* * *
Маша пробыла на даче недолго. А вечером следующего дня уехала в Москву с одним из друзей брата. Дрюня, которого она знала с детства, как всегда, талдычил о своих двух машинах, одной из которых он в это время и управлял, и как всегда, все у него было плохо и безотрадно, но в итоге получалось, что все-таки жить можно.
– Ну Галкин, ну шляпа, – неожиданно сказал он и покачал головой. – Ну надо же такое сказать! Я думал, ты его задушишь.
Но Маша, как ни силилась, не могла вспомнить ничего такого, что сказал бы ей Галкин и что с ее стороны могло бы вызвать такое негодование, которое предполагал Дрюня.
– А вообще-то он молодец, – заметил Дрюня. – Все мы учились чему-то, а занимаемся совсем другим. А он – нет.
Говоря это, Дрюня ничего не имел в виду, кроме того, что сказал, и слова его только то и значили, что значили. Но Маше показалось, что Дрюня сказал это не просто так, а нарочно.
– Да, приятный человек, – согласилась она спокойно и испытующе посмотрела на Дрюню.
– Как сказала про моего деда некая актриса, – со смешком добавил Дрюня, – «он ничего не понимал в женщинах, зато какой это был мужчина». Звезда, прошу заметить, не померкшая и до сей поры.

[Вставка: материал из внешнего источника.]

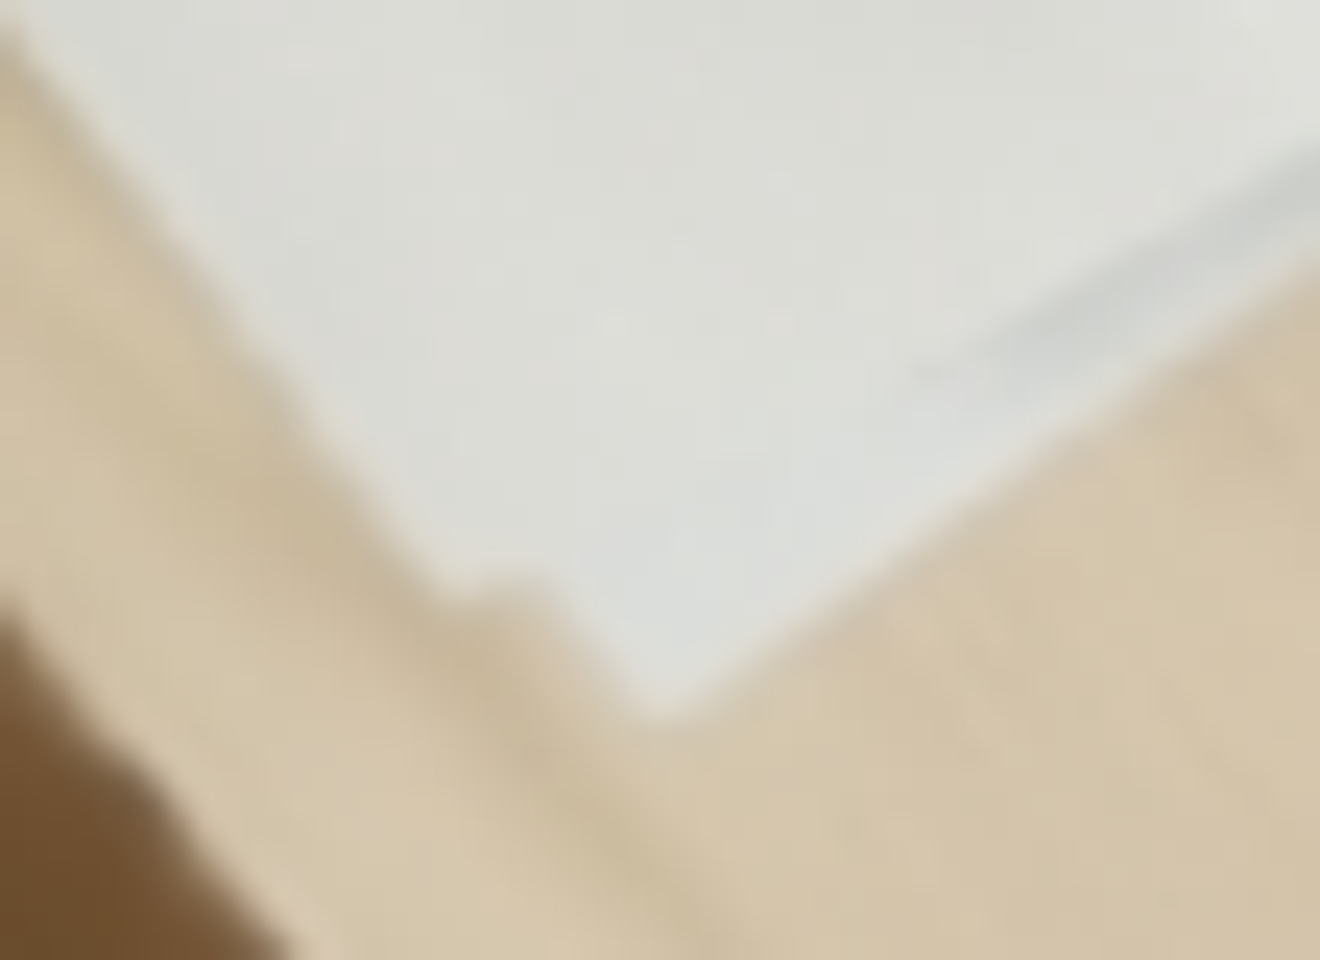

И снова она попыталась прочесть на Дрюнином лице, но его простоватая невозмутимость и непосредственность ни на что не намекали, и тогда она снова надеялась вспомнить, что же такое сказал ей Галкин, и опять никак не могла, а спрашивать уже ей было неловко, а он опять уже болтал про лысую резину и какой-то злополучный техосмотр. Ей казалось, что и вообще Галкин не сказал с ней и нескольких слов. От нее, конечно, не укрылось, как он наблюдал за ней украдкой и как смущался, когда во время общего разговора ее взгляд задерживался на нем. Теперь, когда они вошли в дом, это был совсем не тот человек, которого увидела она лежащим в сугробе. Говорили что-то о каких-то крысах, о политике, топили для нее баню, а утром он, едва выпив кофе, уехал по своим делам. Правда, от этого она испытала легкую досаду, причину которой не сразу объяснила себе; когда она увидела, как он прощается со всеми и пришла очередь и ей с ним попрощаться, откуда-то взялись в ней робость и давно забытая застенчивость. И по тому, как посмотрели они друг на друга, обоим стало понятно, что этот взгляд – продолжение того, первого, ночного, и что, как писали в старинных фельетонах, «продолжение впредь».
* * *
Утром она ездила на кладбище к отцу, а вечером должна была встречаться с одноклассниками, которые собирались отметить очередную годовщину окончания школы.
Отец, она знала, всегда был против ее отъезда, но никогда не заводил с нею прямого разговора. Эту деликатность, которая одно время казалась ей чуть ли не равнодушием, она смогла оценить лишь впоследствии. Можно было не звонить ему, не отвечать на его старомодные почтовые письма, можно было даже подсмеиваться над его странностями, с годами все более коснеющими, но простое сознание того, что он живет, ничего не меняло в привычном мировосприятии: все было на своих местах, и можно было мечтать, и даже не нужно было чересчур дотошно держаться всего привычного, и все это была все та же старая знакомая жизнь до. Когда он умер, она почувствовала себя словно заброшенной среди чужих людей, и мир стал чужим, не были больше отрадны маленькие его подробности, в котором сама она – подробность.
Но самое страшное, плохое, как угодно его назови, – когда это случилось, она была далеко. Конечно, успокаивала она себя, произошло это внезапно, и никто не мог предвидеть, и хотя и говорят, что такое всегда неожиданно, все же иногда бывает и обратное.
Маша ехала по красной ветке вниз, и когда объявили станцию «Воробьевы горы», тут только она поняла, как давно не была дома. Она помнила только черный грохочущий пролет между «Спортивной» и «Университетом», на середине которого состав сбавлял ход и аккуратно миновал ремонтирующийся мост. И река, и холмы были скрыты строительными панелями, в щелях которых стоял дневной свет, а иногда вечером застревал на долю секунды луч какого-нибудь электрического фонарика. Сейчас же поезд притормозил, остановился, и в стеклянных полукруглых стенах станции по обе стороны широко и неторопливо плыла подо льдом река, от черных деревьев на снегу склона лежали сиреневые тени, и солнечные лучи свивали гнездо медноцветного навершия здания Академии наук.